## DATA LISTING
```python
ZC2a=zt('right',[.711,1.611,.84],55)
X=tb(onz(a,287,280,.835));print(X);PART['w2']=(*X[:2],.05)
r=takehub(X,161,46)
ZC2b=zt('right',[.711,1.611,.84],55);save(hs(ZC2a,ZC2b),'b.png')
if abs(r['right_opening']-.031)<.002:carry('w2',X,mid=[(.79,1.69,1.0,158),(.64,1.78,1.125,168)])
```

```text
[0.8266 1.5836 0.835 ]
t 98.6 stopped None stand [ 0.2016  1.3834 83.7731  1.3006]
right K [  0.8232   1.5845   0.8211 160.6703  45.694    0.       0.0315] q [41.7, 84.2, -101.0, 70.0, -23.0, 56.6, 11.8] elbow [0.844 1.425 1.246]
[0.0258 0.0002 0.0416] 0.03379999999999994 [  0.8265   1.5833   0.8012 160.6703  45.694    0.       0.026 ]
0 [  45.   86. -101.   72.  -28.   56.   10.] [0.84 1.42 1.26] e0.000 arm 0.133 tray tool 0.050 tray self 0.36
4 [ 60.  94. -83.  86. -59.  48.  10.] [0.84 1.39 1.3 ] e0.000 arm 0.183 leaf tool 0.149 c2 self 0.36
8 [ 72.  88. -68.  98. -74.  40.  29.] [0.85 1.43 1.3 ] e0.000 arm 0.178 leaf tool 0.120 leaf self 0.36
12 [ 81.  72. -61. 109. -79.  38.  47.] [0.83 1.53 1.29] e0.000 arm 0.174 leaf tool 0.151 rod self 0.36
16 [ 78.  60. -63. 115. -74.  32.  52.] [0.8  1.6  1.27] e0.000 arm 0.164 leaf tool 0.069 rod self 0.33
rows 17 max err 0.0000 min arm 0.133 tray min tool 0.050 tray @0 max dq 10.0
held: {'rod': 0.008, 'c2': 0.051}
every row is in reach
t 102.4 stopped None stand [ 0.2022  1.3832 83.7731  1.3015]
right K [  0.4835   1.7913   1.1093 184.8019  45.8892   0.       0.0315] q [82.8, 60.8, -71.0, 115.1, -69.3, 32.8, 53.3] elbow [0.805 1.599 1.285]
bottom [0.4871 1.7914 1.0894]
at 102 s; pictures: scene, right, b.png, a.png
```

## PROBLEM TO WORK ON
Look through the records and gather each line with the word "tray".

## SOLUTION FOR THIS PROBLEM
0 [  45.   86. -101.   72.  -28.   56.   10.] [0.84 1.42 1.26] e0.000 arm 0.133 tray tool 0.050 tray self 0.36
rows 17 max err 0.0000 min arm 0.133 tray min tool 0.050 tray @0 max dq 10.0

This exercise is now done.